This grade crossing near Roseburg is one of the newest ones on the system.  Here the predictor circuitry extends out 1800' so that motor vehicles on or near the crossing may be cleared by the traffic lights before the cross buck signals are activated.  Included in this $200,000 system are No Right (and Left) Turn signals activated by a passing train.  Also, notice the traffic islands near the grade crossing to discourage people from running around the gates.  Setups like this are paid for by state or local monies and then maintained by the railroad.
In this picture, Rick tests a Harmon Industries HXP-1 installation.   Similar to the Safetran 3000, this device also records warning times, train speed, dates and times of trains.  He's opened the cabinet containing the circuit boards.  Above are the usual relays that send current to the various warning devices.
Ever wonder what's inside those gray baggage cars along SP and former SP lines?  This is the inside of one of those 6600 and 6700 series "Economy Baggage Cars" which Rick calls his "hideaway".   On the test bench are the guts of a Safetran 300 -- not as sophisticated as the 3000, but still with predictors.  On an overhead rack are spare crossing gate sections.
No presentation of signals on the Siskiyou Line would be complete without a picture or two of Wig Wag signals.  This shot includes the entire setup: signal; electrical cabinet with batteries in the bottom and relays in the top; pole line with a drop to the electrical cabinet; and even a short length of rail to protect it all from errant motorists.  The Rogue River sets the backdrop.  Once ubiquitous on Southern Pacific lines, these antique Magnetic Signal Co. marvels have dwindled to just 7 on CORP. 
Here's a detailed picture of the base, mast and signal head.  And no, the picture is not tilted; the signal has developed a definite lean.  These warning devices date back to the era of semaphores, have no predictors or recorders and considered marginal at best for warning motorists of oncoming trains. 

Typically, they are relegated to the least traveled country byways -- this one protects a gravel road.  (Yet, amazingly, another of these Wig Wags soldiers on in downtown Medford, Oregon.)

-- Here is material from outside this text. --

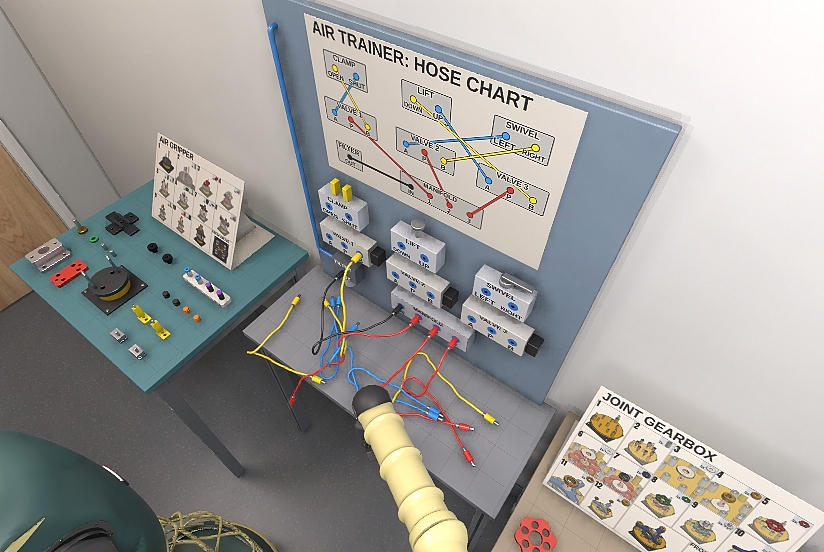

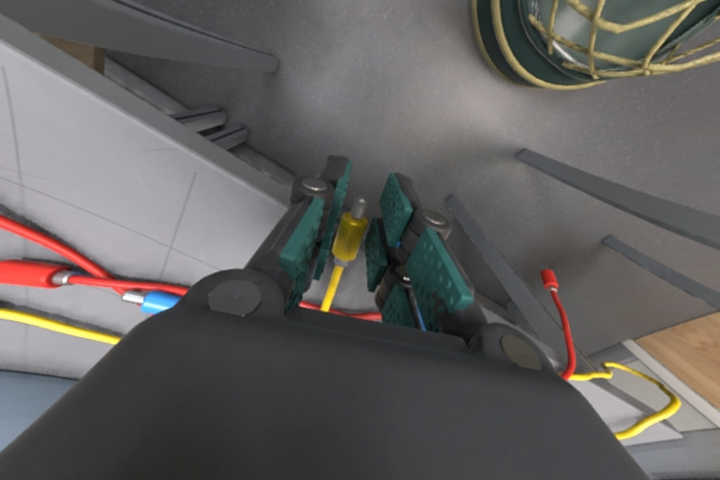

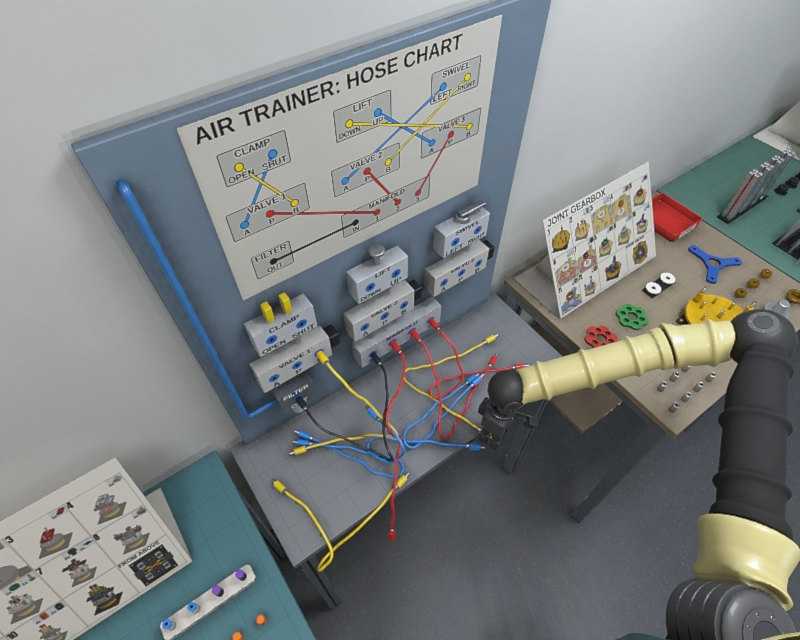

Pictures of all 6 Wig Wags on the Siskiyou Line in Oregon are included in Alpha Rail Pages presentation of Amtak Talgo on CORP.

After spending most of the day with Rick  as he made his rounds, I had to ask him about how much longer the semaphores would survive.  He replied that some might be around for a long time.  One problem is finding the "slot coils" used in the mechanism.  They are no longer made and need to be scrounged from everywhere possible including rail fans who have purchased semaphores.  Another problem is the FRA does not consider semaphores as fail safe as colored lights.  However, I get the distinct impression that as long as there are dedicated signal maintainers like Rick Perry working for CORP, there will be at least a few of these grand old signals working  well into the next century.
While this signal is not in Rick's territory, it is an example of another type of signal, an H-2 searchlight, that the SP installed on the Siskiyou Line.  This signal, where the main line cuts through Bear Creek Corporation in Medford, was installed many years ago by the SP. Notice how the spur track and the building swing out away from the signal.
The signal pictured here has a similar head to the Electrocode, but it was installed by the SP before CORP took over the line.  It's in Ashland, Oregon and is the last  signal southbound crews will see as they head over the Siskiyous.  The SP pulled the signals from this point  south to Weed after they stopped running over the "Hill" in 1993.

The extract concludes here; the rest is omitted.